That left three to do the job, if they were still alive. Merle didn't know if he could get to them in time, if they were even still inside the auditorium, but he couldn't cut and run, no matter how he longed to do exactly that. Rank had its privileges, but they were balanced by responsibilities.

He started toward the nearest aisle that led between the rows of seats, down toward the pit and stage, sidestepping as an old man charged directly at him, wild-eyed, running for his life. More panicked Christians followed, jostling Merle, unmindful of the automatic pistol in his hand. He slashed at one of them, a farmer type, opened his cheek and sent the damned hick reeling off into an empty row of seats, where he collapsed.

Merle was suddenly alert to a snarling sound that emanated from his left. He turned in that direction, toward the stage, and found himself confronted with a canine apparition from his wildest nightmares.

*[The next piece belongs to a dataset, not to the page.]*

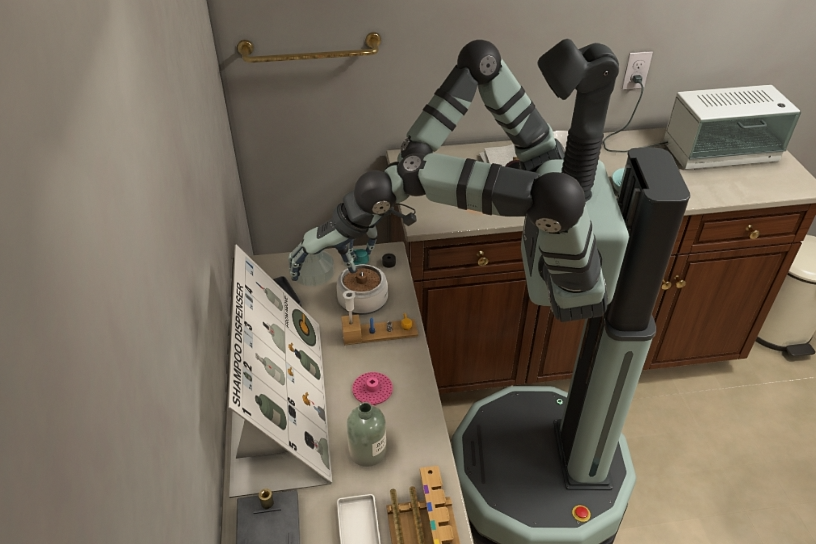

It was larger than a German shepherd, smaller than a Dane, with blood smeared on its muzzle and its matted, tangled coat. Bright eyes regarded Bettencourt as nothing more than food, lips curled back from a set of yellow fangs streaked crimson from a recent taste of flesh and blood. Behind the monster, he saw bodies scattered-two, three, four of them, all missing pieces of their throats and faces, crimson spilling from their wounds onto the sloping floor.

"You wanna piece of me?" the Cajun mobster challenged, but his voice cracked and he felt his bladder straining toward release.

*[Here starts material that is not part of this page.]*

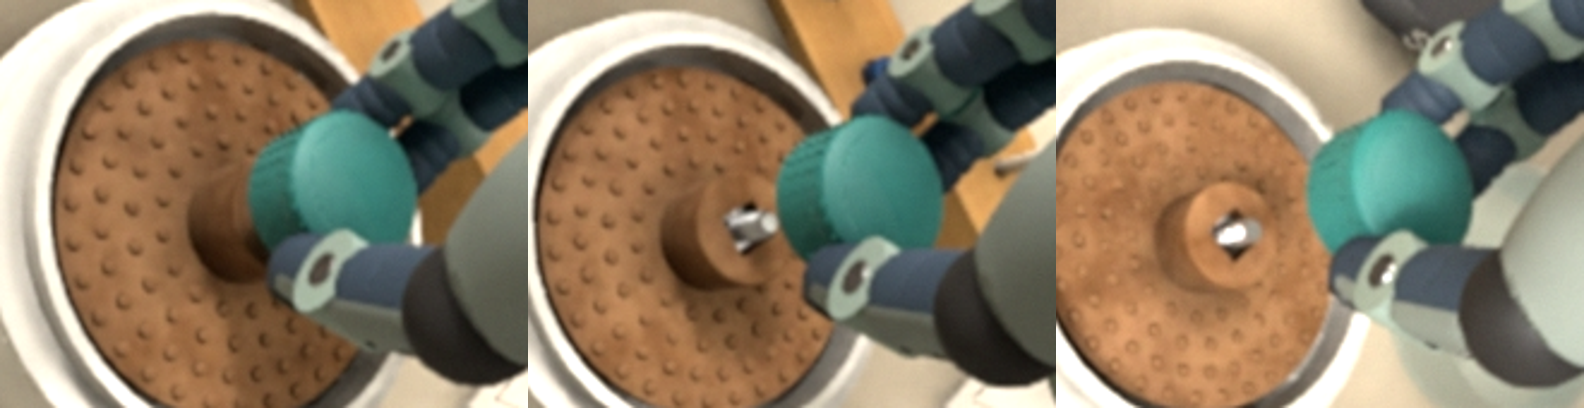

The wolf-thing snarled again, in answer to his question, gliding forward with a click-click-click of claws on concrete, picking up its pace. Merle tried to raise his pistol, but it seemed to weigh a ton all of a sudden, and he knew he was too late as the demented hound from hell sprang toward his throat.

AURELIA BOLDISZAR was worried. There had been no warning this time that the loup-garou was coming, and she wondered if her powers might be failing her, perhaps disoriented by her feelings for the man called Remo. Or maybe she had been distracted by the fear of being shot by those who hunted her contemptible companion, the crude Jean Cuvier.

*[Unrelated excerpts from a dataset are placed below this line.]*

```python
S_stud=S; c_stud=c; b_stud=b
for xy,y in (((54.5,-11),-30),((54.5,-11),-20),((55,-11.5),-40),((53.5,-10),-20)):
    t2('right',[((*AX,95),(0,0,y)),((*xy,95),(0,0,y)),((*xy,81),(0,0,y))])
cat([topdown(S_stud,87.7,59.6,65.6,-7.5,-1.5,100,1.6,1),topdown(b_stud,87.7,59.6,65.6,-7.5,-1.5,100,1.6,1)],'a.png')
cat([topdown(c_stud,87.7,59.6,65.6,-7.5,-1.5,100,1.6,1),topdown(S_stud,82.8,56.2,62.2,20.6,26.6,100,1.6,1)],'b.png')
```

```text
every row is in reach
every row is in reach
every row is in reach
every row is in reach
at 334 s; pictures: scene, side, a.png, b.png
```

Whatever the excuse she chose, this time the wolf man had surprised her absolutely. She hadn't been listening attentively to Reverend Rockwell, but rather feeling out the crowd, wondering what had distracted their Korean baby-sitter and where he had gone off to after warning them to keep their seats. When the crowd started screaming, scrambling from their seats in panic, she turned once more to face the stage.

And saw a nightmare in the flesh.

It had been dark the first time, in the Gypsy camp, and she was fleeing for her life at the hotel on Tchoupitoulas Street when he had come for her the second time, but she saw every detail of the monster now. He was indeed a wolf in human form, the denim overalls and boots he wore looking ridiculous with hairy shoulders, chest and arms exposed. And then there was the face-the hideously distended muzzle and the snarling fangs.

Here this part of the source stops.